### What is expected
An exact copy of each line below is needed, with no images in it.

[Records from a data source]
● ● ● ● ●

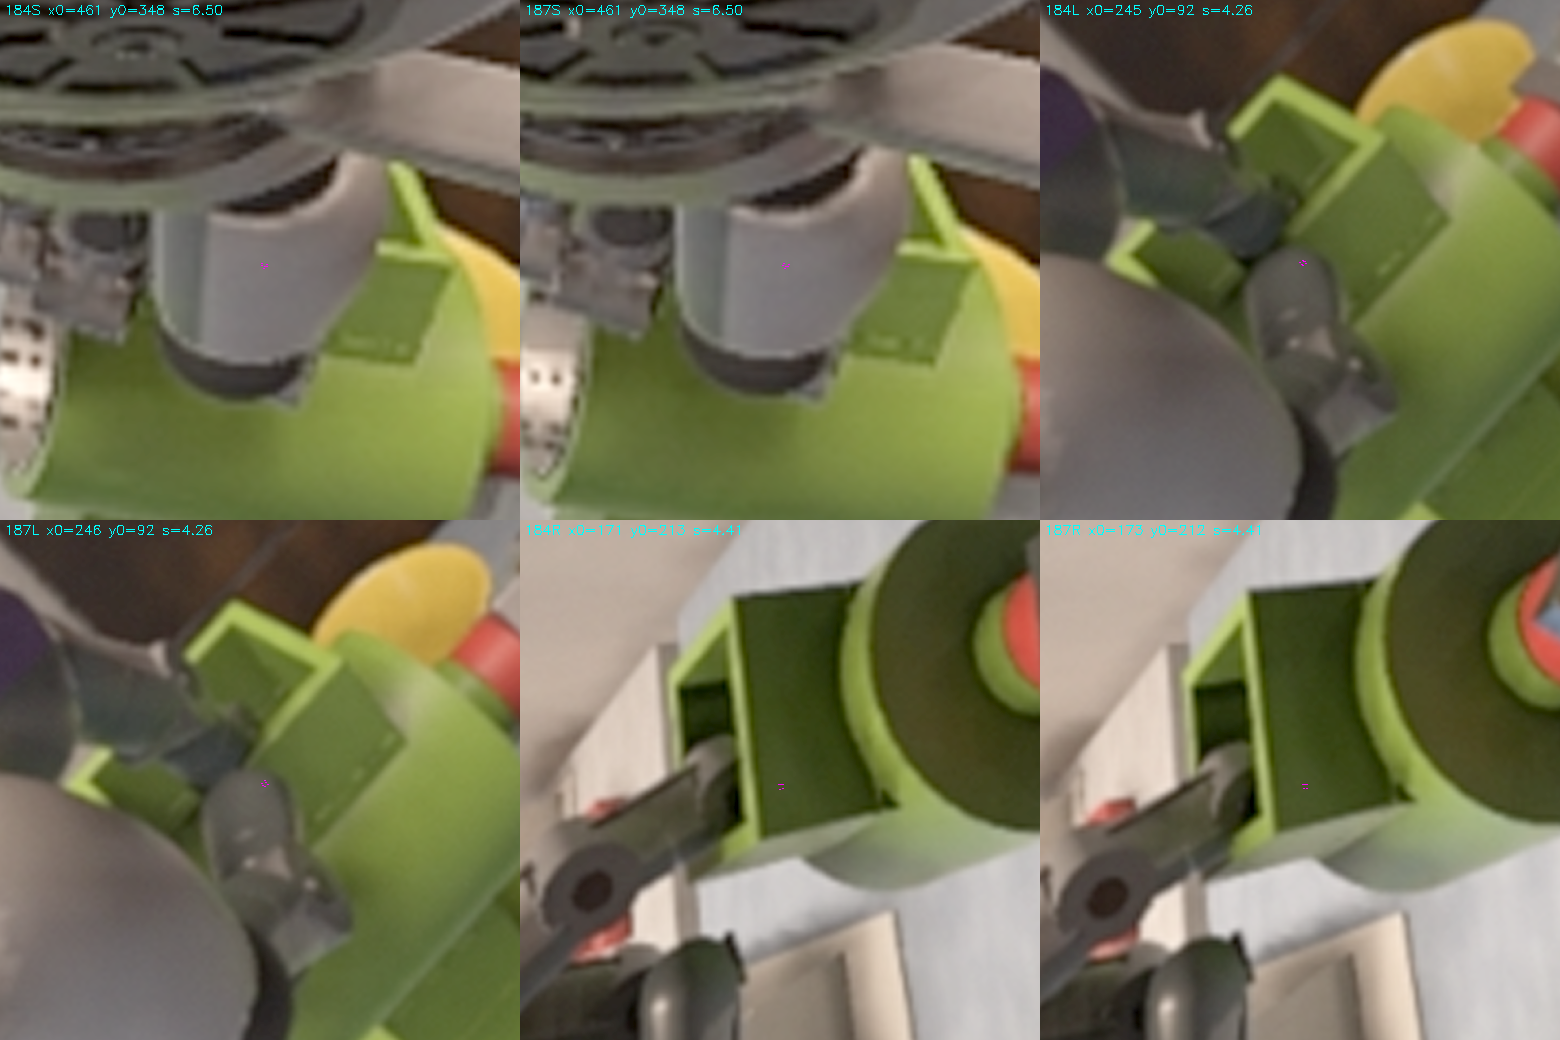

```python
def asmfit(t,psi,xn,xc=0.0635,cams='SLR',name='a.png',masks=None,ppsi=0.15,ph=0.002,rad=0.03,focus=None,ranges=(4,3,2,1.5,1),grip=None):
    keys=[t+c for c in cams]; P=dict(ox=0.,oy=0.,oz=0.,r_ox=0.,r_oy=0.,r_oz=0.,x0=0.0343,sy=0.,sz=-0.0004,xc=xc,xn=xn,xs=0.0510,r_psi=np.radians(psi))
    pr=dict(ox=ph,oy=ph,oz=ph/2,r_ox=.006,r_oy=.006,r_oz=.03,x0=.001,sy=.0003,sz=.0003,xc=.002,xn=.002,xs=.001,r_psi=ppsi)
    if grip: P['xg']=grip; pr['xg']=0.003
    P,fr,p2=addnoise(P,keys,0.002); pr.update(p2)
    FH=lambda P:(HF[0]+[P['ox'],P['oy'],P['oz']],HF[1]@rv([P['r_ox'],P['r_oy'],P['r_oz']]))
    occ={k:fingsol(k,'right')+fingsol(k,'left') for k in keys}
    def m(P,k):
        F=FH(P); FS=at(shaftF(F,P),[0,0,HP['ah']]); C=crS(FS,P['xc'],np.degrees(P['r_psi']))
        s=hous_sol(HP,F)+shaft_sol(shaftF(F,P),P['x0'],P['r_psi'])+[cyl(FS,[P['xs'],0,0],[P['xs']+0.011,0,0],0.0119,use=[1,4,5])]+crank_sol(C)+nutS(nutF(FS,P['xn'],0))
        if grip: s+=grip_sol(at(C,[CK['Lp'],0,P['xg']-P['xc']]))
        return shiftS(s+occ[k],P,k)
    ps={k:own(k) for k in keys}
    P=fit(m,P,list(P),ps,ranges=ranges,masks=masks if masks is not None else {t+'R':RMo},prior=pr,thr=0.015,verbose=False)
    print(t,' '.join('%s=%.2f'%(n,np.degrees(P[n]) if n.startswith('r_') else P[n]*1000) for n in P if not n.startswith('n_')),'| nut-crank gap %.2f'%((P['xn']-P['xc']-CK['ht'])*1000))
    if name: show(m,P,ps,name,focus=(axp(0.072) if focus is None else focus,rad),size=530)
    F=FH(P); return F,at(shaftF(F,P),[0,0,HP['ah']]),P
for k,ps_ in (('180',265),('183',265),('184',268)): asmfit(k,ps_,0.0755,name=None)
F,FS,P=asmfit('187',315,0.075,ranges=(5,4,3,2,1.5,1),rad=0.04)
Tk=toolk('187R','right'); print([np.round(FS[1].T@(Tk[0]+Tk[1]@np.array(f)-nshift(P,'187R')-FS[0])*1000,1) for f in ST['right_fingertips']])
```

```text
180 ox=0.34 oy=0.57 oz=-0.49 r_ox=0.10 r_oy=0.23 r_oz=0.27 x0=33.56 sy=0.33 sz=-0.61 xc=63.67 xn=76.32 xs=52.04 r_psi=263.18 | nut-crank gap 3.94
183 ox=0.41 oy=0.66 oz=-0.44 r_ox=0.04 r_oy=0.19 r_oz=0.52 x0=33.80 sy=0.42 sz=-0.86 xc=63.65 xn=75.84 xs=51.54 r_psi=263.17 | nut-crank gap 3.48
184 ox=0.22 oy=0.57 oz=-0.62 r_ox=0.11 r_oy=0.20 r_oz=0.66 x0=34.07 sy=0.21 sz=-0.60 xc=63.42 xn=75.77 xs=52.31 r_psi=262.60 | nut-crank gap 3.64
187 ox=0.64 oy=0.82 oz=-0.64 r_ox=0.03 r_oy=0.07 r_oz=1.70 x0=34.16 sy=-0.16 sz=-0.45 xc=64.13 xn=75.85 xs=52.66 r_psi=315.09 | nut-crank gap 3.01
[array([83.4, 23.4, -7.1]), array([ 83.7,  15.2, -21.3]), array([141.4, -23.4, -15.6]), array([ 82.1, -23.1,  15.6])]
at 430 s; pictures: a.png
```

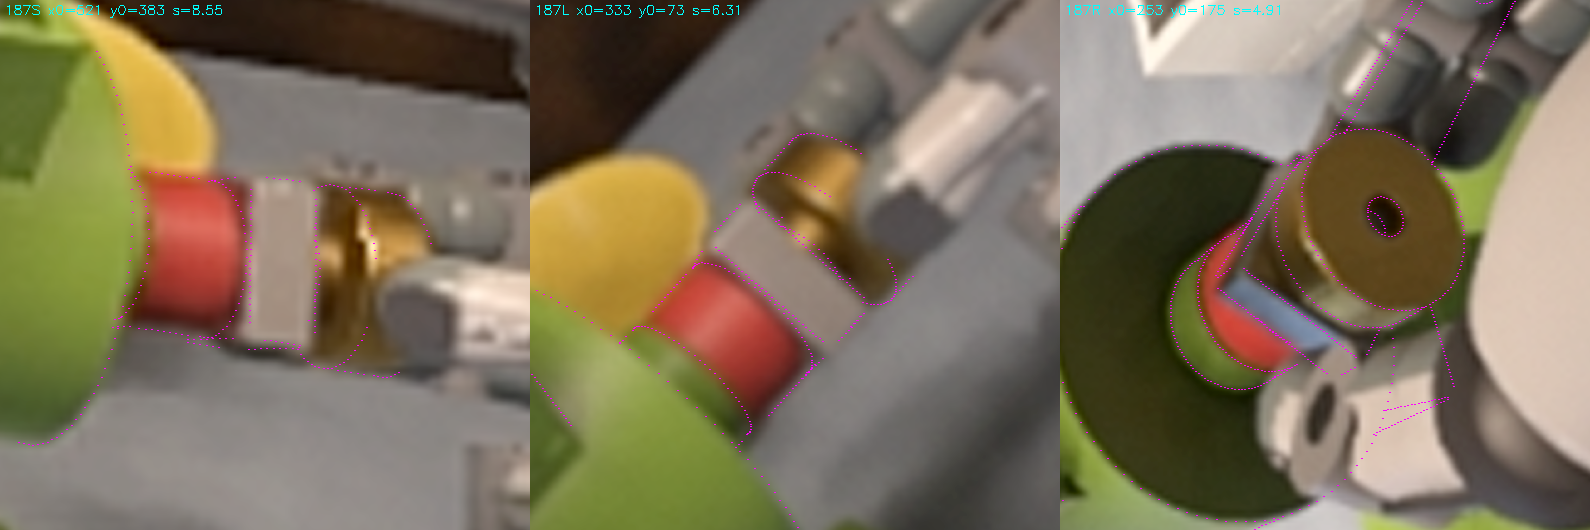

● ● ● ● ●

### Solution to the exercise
```python
def asmfit(t,psi,xn,xc=0.0635,cams='SLR',name='a.png',masks=None,ppsi=0.15,ph=0.002,rad=0.03,focus=None,ranges=(4,3,2,1.5,1),grip=None):
    keys=[t+c for c in cams]; P=dict(ox=0.,oy=0.,oz=0.,r_ox=0.,r_oy=0.,r_oz=0.,x0=0.0343,sy=0.,sz=-0.0004,xc=xc,xn=xn,xs=0.0510,r_psi=np.radians(psi))
    pr=dict(ox=ph,oy=ph,oz=ph/2,r_ox=.006,r_oy=.006,r_oz=.03,x0=.001,sy=.0003,sz=.0003,xc=.002,xn=.002,xs=.001,r_psi=ppsi)
    if grip: P['xg']=grip; pr['xg']=0.003
    P,fr,p2=addnoise(P,keys,0.002); pr.update(p2)
    FH=lambda P:(HF[0]+[P['ox'],P['oy'],P['oz']],HF[1]@rv([P['r_ox'],P['r_oy'],P['r_oz']]))
    occ={k:fingsol(k,'right')+fingsol(k,'left') for k in keys}
    def m(P,k):
        F=FH(P); FS=at(shaftF(F,P),[0,0,HP['ah']]); C=crS(FS,P['xc'],np.degrees(P['r_psi']))
        s=hous_sol(HP,F)+shaft_sol(shaftF(F,P),P['x0'],P['r_psi'])+[cyl(FS,[P['xs'],0,0],[P['xs']+0.011,0,0],0.0119,use=[1,4,5])]+crank_sol(C)+nutS(nutF(FS,P['xn'],0))
        if grip: s+=grip_sol(at(C,[CK['Lp'],0,P['xg']-P['xc']]))
        return shiftS(s+occ[k],P,k)
    ps={k:own(k) for k in keys}
    P=fit(m,P,list(P),ps,ranges=ranges,masks=masks if masks is not None else {t+'R':RMo},prior=pr,thr=0.015,verbose=False)
    print(t,' '.join('%s=%.2f'%(n,np.degrees(P[n]) if n.startswith('r_') else P[n]*1000) for n in P if not n.startswith('n_')),'| nut-crank gap %.2f'%((P['xn']-P['xc']-CK['ht'])*1000))
    if name: show(m,P,ps,name,focus=(axp(0.072) if focus is None else focus,rad),size=530)
    F=FH(P); return F,at(shaftF(F,P),[0,0,HP['ah']]),P
for k,ps_ in (('180',265),('183',265),('184',268)): asmfit(k,ps_,0.0755,name=None)
F,FS,P=asmfit('187',315,0.075,ranges=(5,4,3,2,1.5,1),rad=0.04)
Tk=toolk('187R','right'); print([np.round(FS[1].T@(Tk[0]+Tk[1]@np.array(f)-nshift(P,'187R')-FS[0])*1000,1) for f in ST['right_fingertips']])
```

```text
180 ox=0.34 oy=0.57 oz=-0.49 r_ox=0.10 r_oy=0.23 r_oz=0.27 x0=33.56 sy=0.33 sz=-0.61 xc=63.67 xn=76.32 xs=52.04 r_psi=263.18 | nut-crank gap 3.94
183 ox=0.41 oy=0.66 oz=-0.44 r_ox=0.04 r_oy=0.19 r_oz=0.52 x0=33.80 sy=0.42 sz=-0.86 xc=63.65 xn=75.84 xs=51.54 r_psi=263.17 | nut-crank gap 3.48
184 ox=0.22 oy=0.57 oz=-0.62 r_ox=0.11 r_oy=0.20 r_oz=0.66 x0=34.07 sy=0.21 sz=-0.60 xc=63.42 xn=75.77 xs=52.31 r_psi=262.60 | nut-crank gap 3.64
187 ox=0.64 oy=0.82 oz=-0.64 r_ox=0.03 r_oy=0.07 r_oz=1.70 x0=34.16 sy=-0.16 sz=-0.45 xc=64.13 xn=75.85 xs=52.66 r_psi=315.09 | nut-crank gap 3.01
[array([83.4, 23.4, -7.1]), array([ 83.7,  15.2, -21.3]), array([141.4, -23.4, -15.6]), array([ 82.1, -23.1,  15.6])]
at 430 s; pictures: a.png
```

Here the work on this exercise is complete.